Des nuages se forment au-dessus de fissures dans un barrage asséché à Graaff-Reinet, en Afrique du Sud. © REUTERS/Mike Hutchings, le 14 novembre 2019.

« La justice sociale, c’est la justice climatique. Les changements climatiques sont une question de droits de l'homme, car la crise climatique exacerbe les inégalités », a déclaré Sophia Li, défenseuse des droits humains en matière d'environnement, journaliste multimédia et réalisatrice.

Sophia Li est la cofondatrice de All of the Above, la première émission sur le développement durable. Elle est également la présentatrice du podcast Meta Climate Talks, siège au conseil d'administration de l'ONG de défense de l’environnement Slow Factory et fait partie du conseil consultatif de Better Shelter.

Elle fait partie d'une nouvelle génération de défenseuses et défenseurs des droits de humains oeuvrant sur le Web et en première ligne des crises environnementales. Beaucoup défendent la justice climatique au péril de leur vie.
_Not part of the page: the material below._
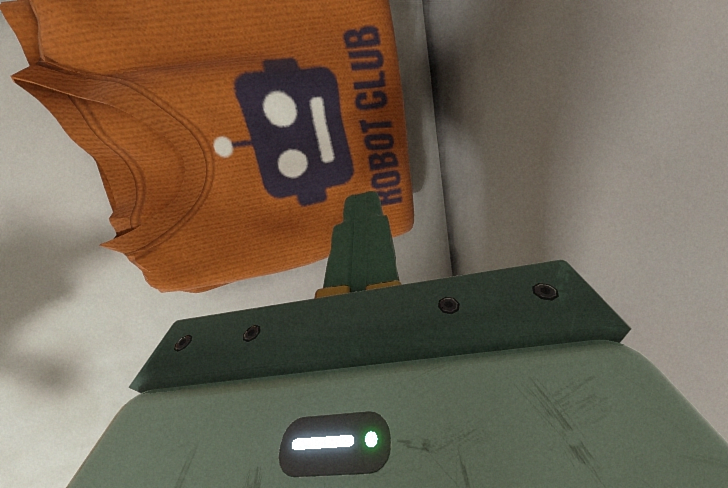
En juillet 2022, l'Assemblée générale des Nations Unies a adopté une résolution historique reconnaissant le droit à un environnement sain. Cette adoption fait suite à une résolution similaire adoptée par le Conseil des droits de l'homme en octobre 2021. Bien que ces résolutions ne soient pas juridiquement contraignantes, elles peuvent provoquer des changements dans la législation nationale et internationale et représenter un consensus politique aux Nations Unies.

Ces résolutions ont été rendues possibles grâce aux efforts d'un large éventail d'organisations de la société civile, y compris des groupes de jeunes, des institutions nationales des droits de l'homme, des organisations de peuples autochtones, des entreprises et bien d'autres entités qui, dans le monde entier, ont plaidé pour la reconnaissance internationale de ce droit. Cette reconnaissance a été soutenue par plusieurs organismes des Nations Unies travaillant ensemble dans le cadre de l'Appel à l'action en faveur des droits humains du Secrétaire général, dont le Haut-Commissariat des Nations Unies aux droits de l’homme (HCDH).
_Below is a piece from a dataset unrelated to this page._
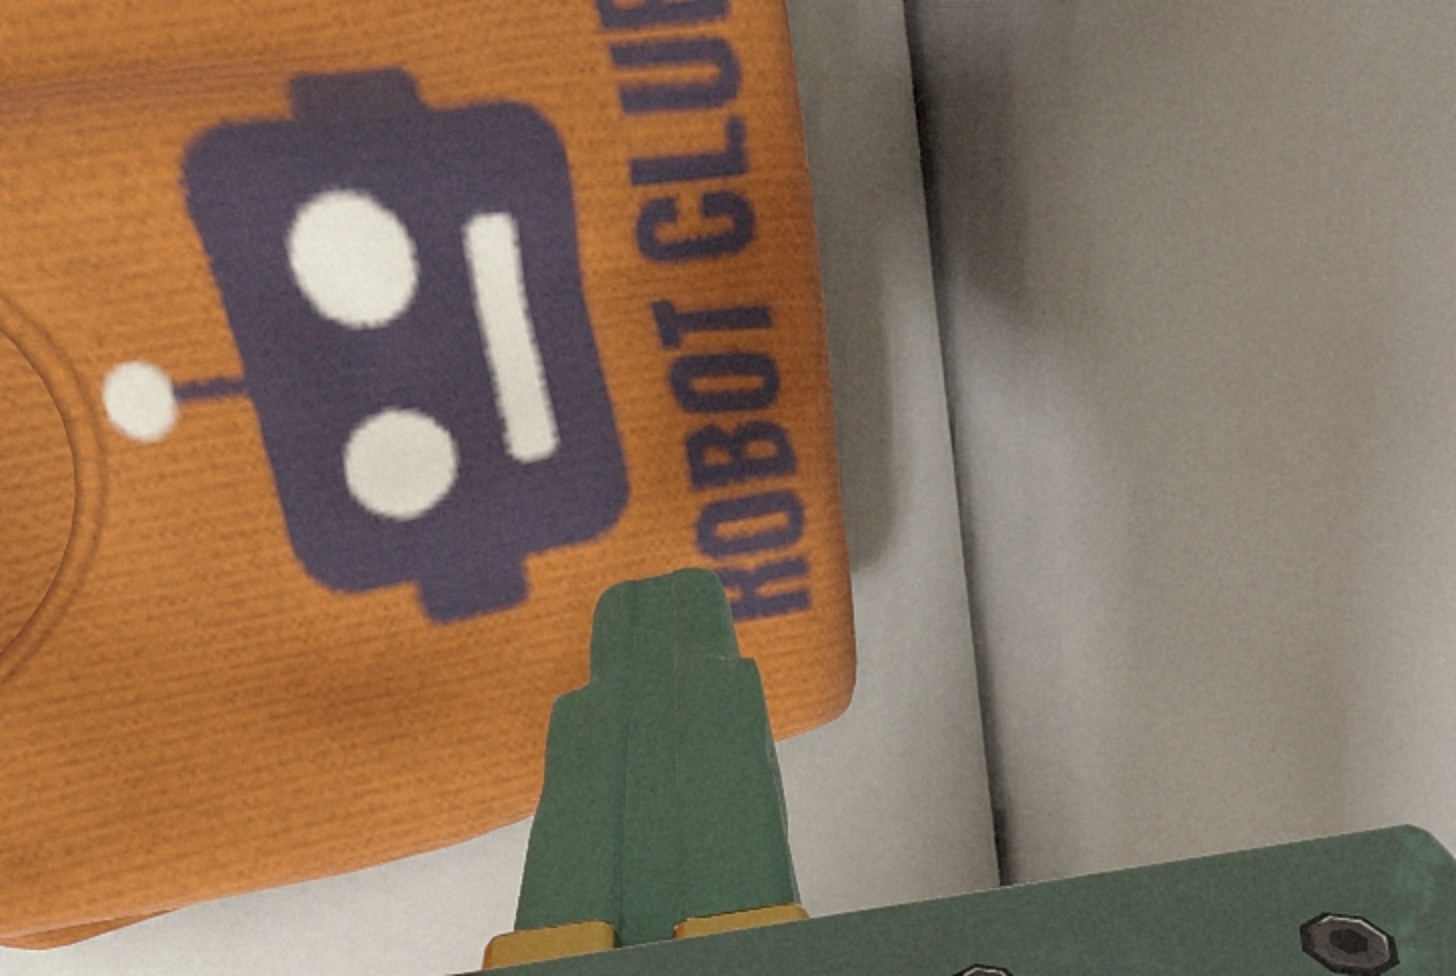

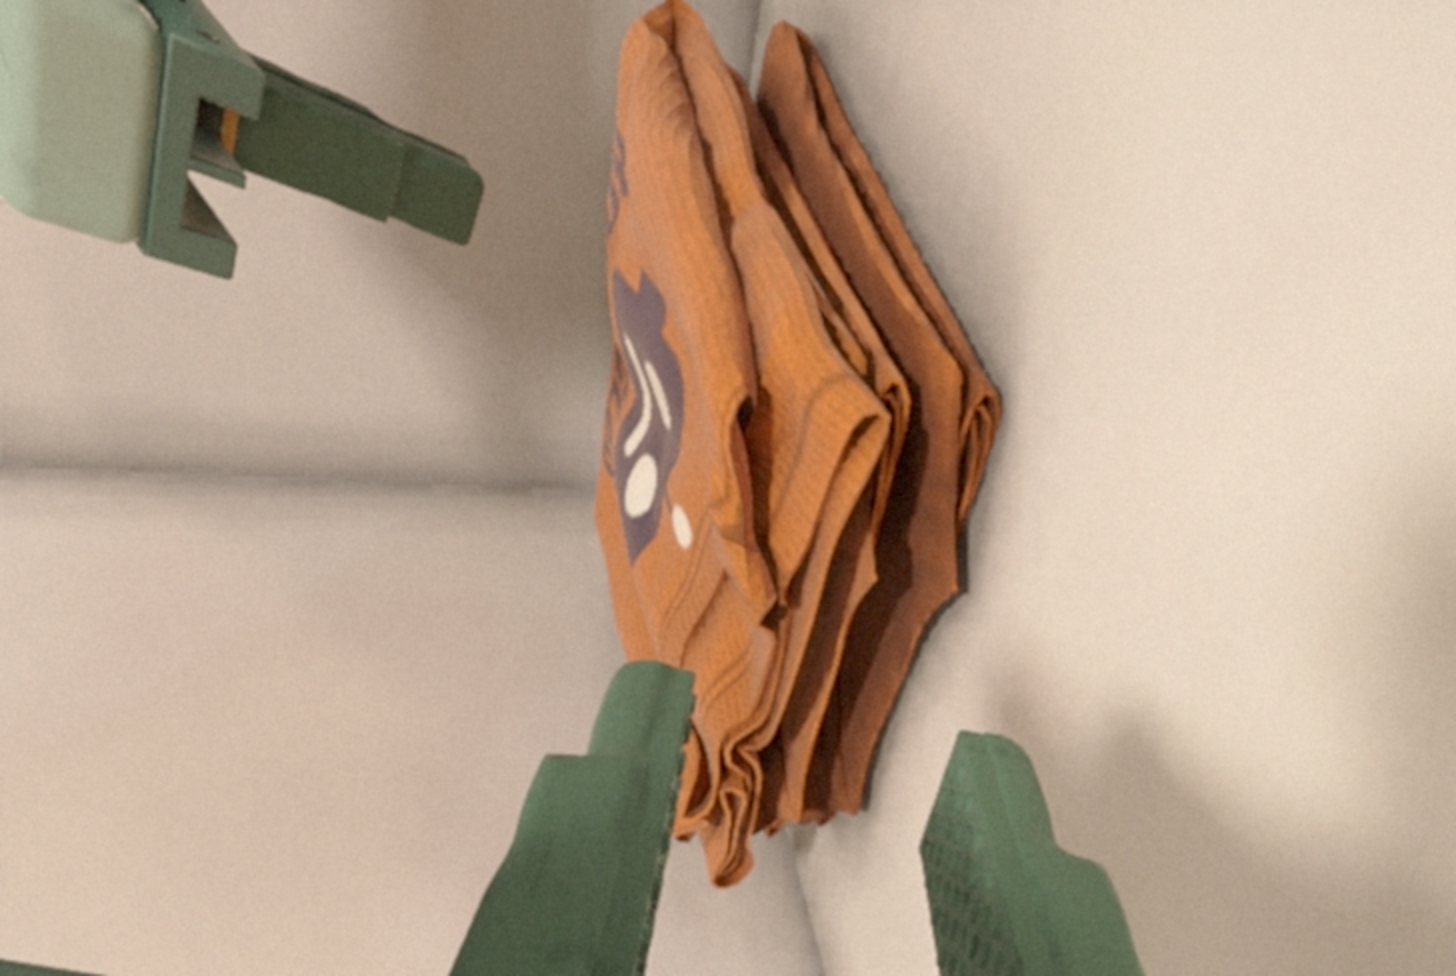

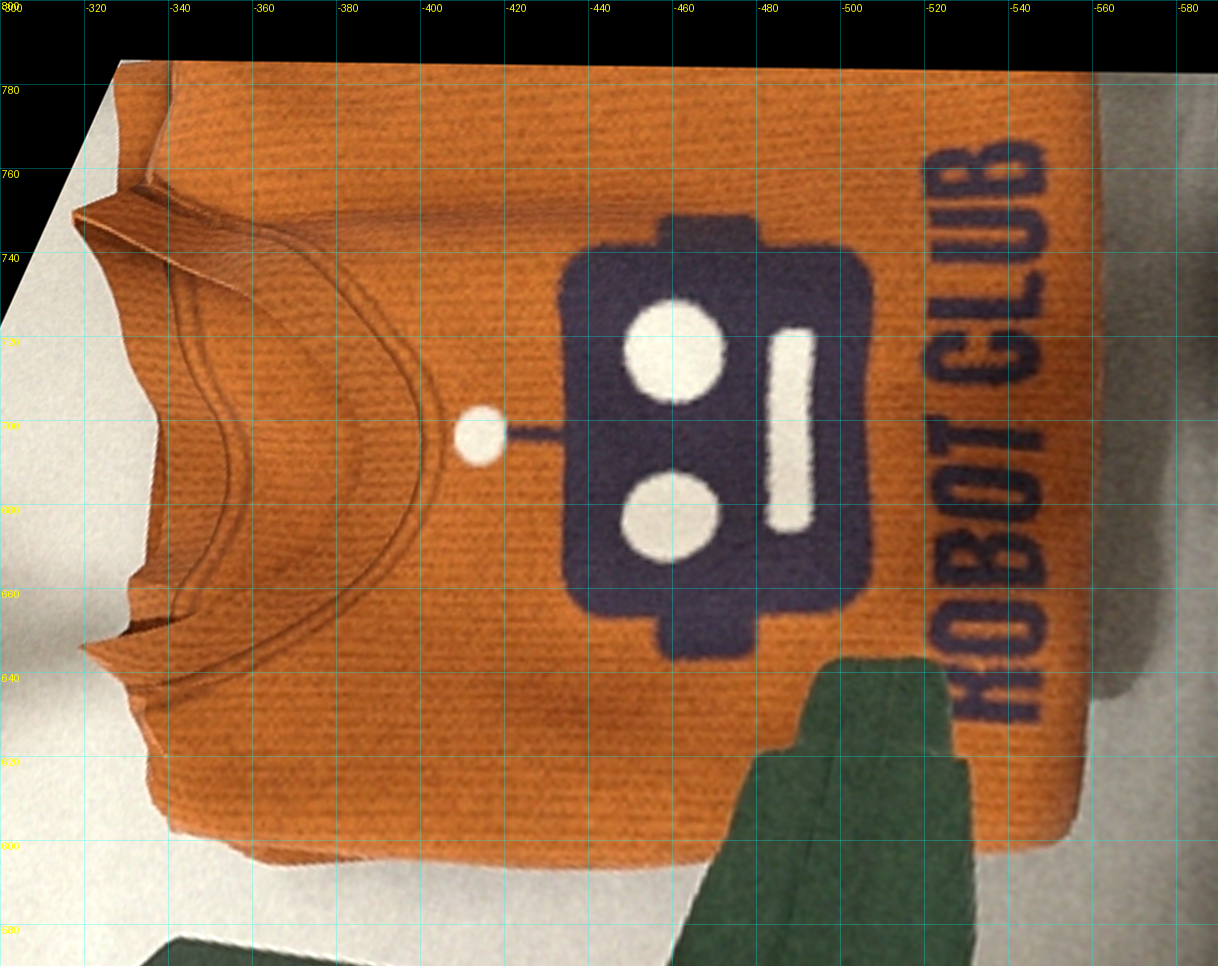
L’établissement des responsabilités pour les dommages causés à l’environnement

Le droit à un environnement propre, sain et durable comprend généralement le droit à un air pur, à un climat sûr et stable, à l'accès à l'eau potable et à un assainissement adéquat, à une alimentation saine et produite de manière viable, à des environnements non toxiques dans lesquels vivre, travailler, étudier et jouer, ainsi qu'à une biodiversité et des écosystèmes sains. Il comprend également l'accès à l'information, le droit de participer à la prise de décision et l'accès à la justice et à des voies de recours effectifs, y compris l'exercice en toute sécurité de ces droits sans représailles ni rétorsion.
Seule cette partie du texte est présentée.